Your dog might be experiencing a mild illness, such as stomach upset, or may have a broken or impacted tooth. He might not like the type of food you feed or have a recent association, such as a bitter tasting pill wrapped in food, that makes him hesitant to eat. Stress also may reduce appetite, so if your dog's environment has changed, this may be normal.
However, loss of appetite can be a sign of a serious illness, such as cancer. How quickly you consult your veterinarian may have to do with your dog. If your dog often skips a meal, one day may not be cause for concern. A dog who hasn't missed a meal in 10 years should be checked immediately.
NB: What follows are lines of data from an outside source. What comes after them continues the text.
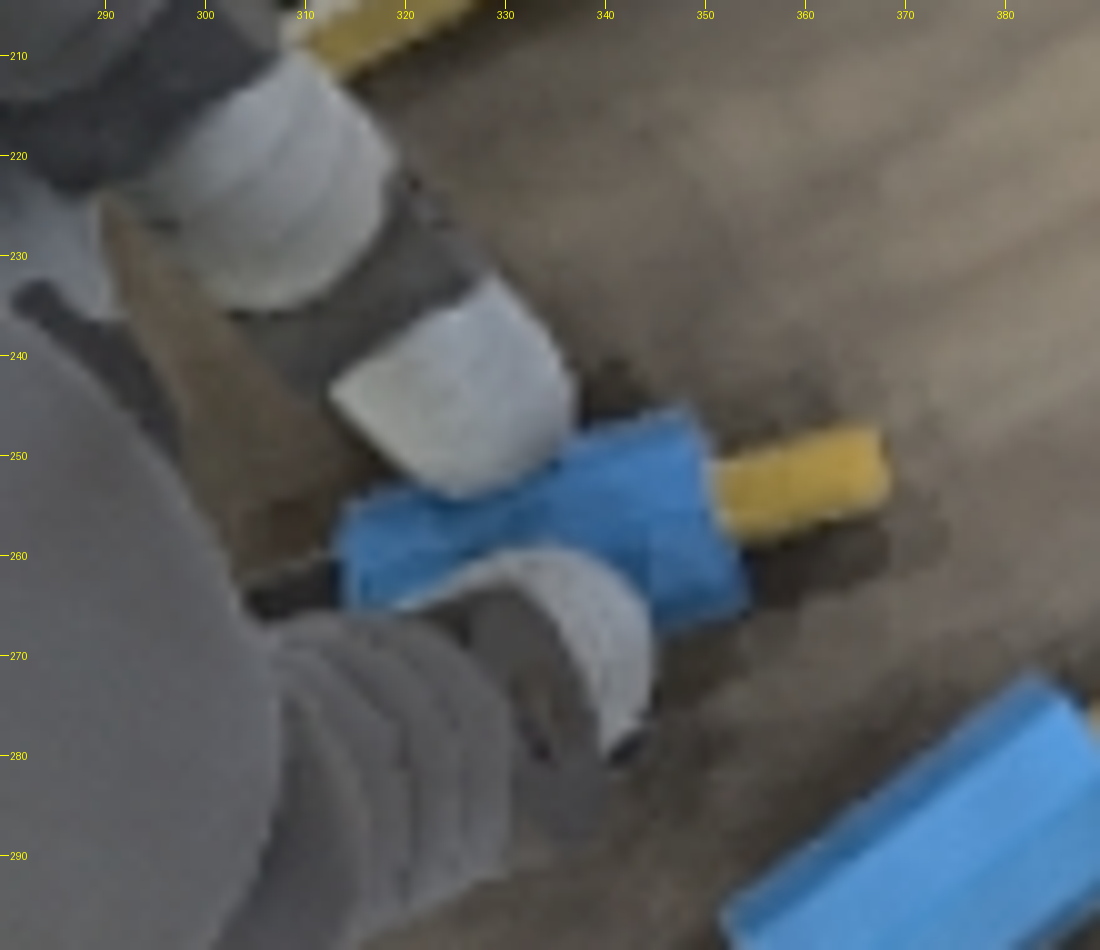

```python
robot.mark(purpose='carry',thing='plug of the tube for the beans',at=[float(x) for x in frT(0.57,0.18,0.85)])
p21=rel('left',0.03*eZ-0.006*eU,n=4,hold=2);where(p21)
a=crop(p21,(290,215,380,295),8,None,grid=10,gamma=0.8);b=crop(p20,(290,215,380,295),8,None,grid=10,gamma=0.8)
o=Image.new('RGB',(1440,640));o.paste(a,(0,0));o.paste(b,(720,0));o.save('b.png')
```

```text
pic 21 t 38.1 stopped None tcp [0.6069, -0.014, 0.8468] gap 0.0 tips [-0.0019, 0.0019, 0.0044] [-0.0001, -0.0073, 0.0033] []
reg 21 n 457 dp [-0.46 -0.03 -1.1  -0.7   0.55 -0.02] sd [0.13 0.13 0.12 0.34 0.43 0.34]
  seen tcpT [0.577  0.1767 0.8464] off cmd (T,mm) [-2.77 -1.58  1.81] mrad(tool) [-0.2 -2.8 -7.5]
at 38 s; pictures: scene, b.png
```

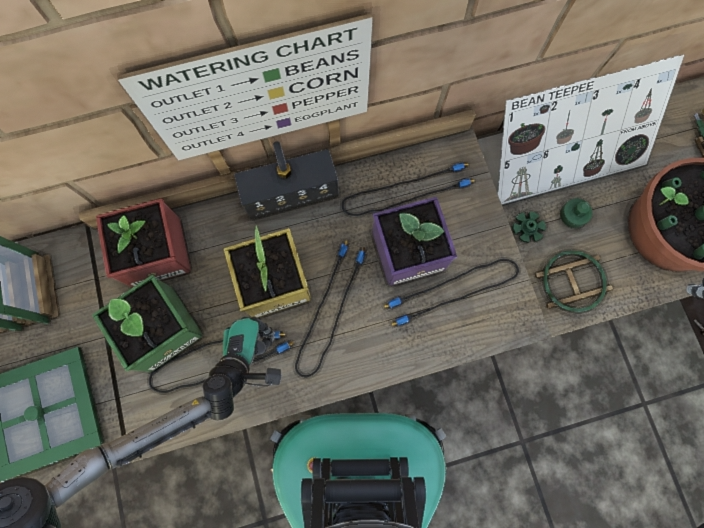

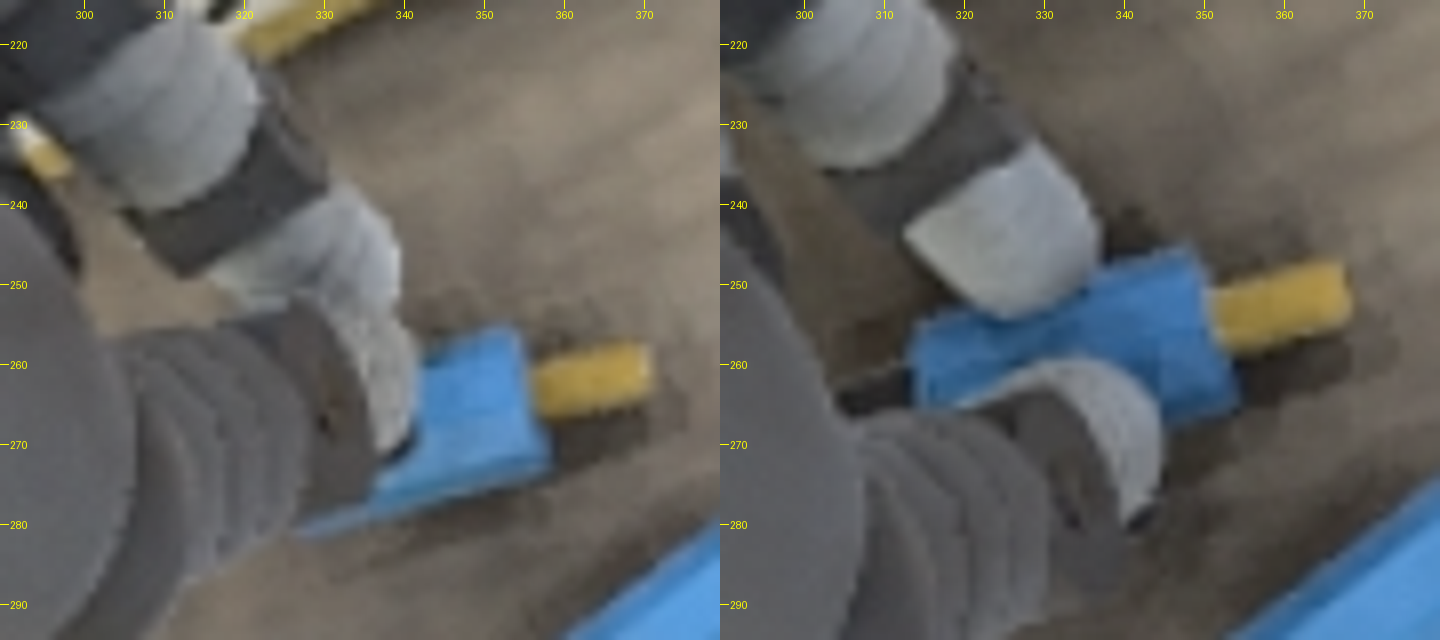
The solution to the problem may be as simple as offering your dog a novel food source. If you always feed a chicken-based food, try switching to beef. Try adding moisture to the food or heating it up to increase the smell, particularly for older dogs. Feed freshly cooked food or adding fresh foods, such as cottage cheese or eggs. Strong smelling seasonings, such as oregano, rosemary, basil or parsley, may make the food more appetizing for your pet. Avoid onions and garlic, however, as these can be harmful to dogs. If your dog has developed a negative association, changing the feeding routine may help, such as feeding from a different bowl or plate or in a different area of the house. Be sure to check with your vet before changing your dog's diet.
Over the counter medications such as Pepcid AC can soothe your dog's digestive system but should only be used with the advice of a veterinarian. Your veterinarian may be able to provide you medication, such as Mirtzapine and Meclizine, which are anti-nausea medications that may stimulate appetite. Forcing your dog to eat, however, may not be the answer, and you may need to deal with other symptoms first. Consult your veterinarian for any loss of appetite that persists for more than a couple of days.
Always check with your veterinarian before changing your pet’s diet, medication, or physical activity routines. This information is not a substitute for a vet’s opinion.